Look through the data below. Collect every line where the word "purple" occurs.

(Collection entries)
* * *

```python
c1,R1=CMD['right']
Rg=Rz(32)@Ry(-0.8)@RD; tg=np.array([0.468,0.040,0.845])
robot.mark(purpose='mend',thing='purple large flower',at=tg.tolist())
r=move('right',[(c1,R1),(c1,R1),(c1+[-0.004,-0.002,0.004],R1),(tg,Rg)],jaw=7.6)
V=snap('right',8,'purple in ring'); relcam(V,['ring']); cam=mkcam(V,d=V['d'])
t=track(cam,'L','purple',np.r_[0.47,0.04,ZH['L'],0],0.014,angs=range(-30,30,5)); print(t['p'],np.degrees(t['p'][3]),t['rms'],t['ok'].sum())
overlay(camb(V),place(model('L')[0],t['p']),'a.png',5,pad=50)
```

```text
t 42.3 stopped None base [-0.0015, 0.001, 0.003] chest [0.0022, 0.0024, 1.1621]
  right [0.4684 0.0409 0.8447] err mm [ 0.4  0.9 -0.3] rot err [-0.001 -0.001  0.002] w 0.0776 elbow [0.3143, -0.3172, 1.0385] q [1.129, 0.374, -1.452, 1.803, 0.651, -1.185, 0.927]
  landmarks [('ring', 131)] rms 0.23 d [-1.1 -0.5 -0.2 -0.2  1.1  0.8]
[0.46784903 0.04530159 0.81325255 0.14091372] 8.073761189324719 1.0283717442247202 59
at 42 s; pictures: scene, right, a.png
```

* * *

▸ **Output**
robot.mark(purpose='mend',thing='purple large flower',at=tg.tolist())
V=snap('right',8,'purple in ring'); relcam(V,['ring']); cam=mkcam(V,d=V['d'])
t=track(cam,'L','purple',np.r_[0.47,0.04,ZH['L'],0],0.014,angs=range(-30,30,5)); print(t['p'],np.degrees(t['p'][3]),t['rms'],t['ok'].sum())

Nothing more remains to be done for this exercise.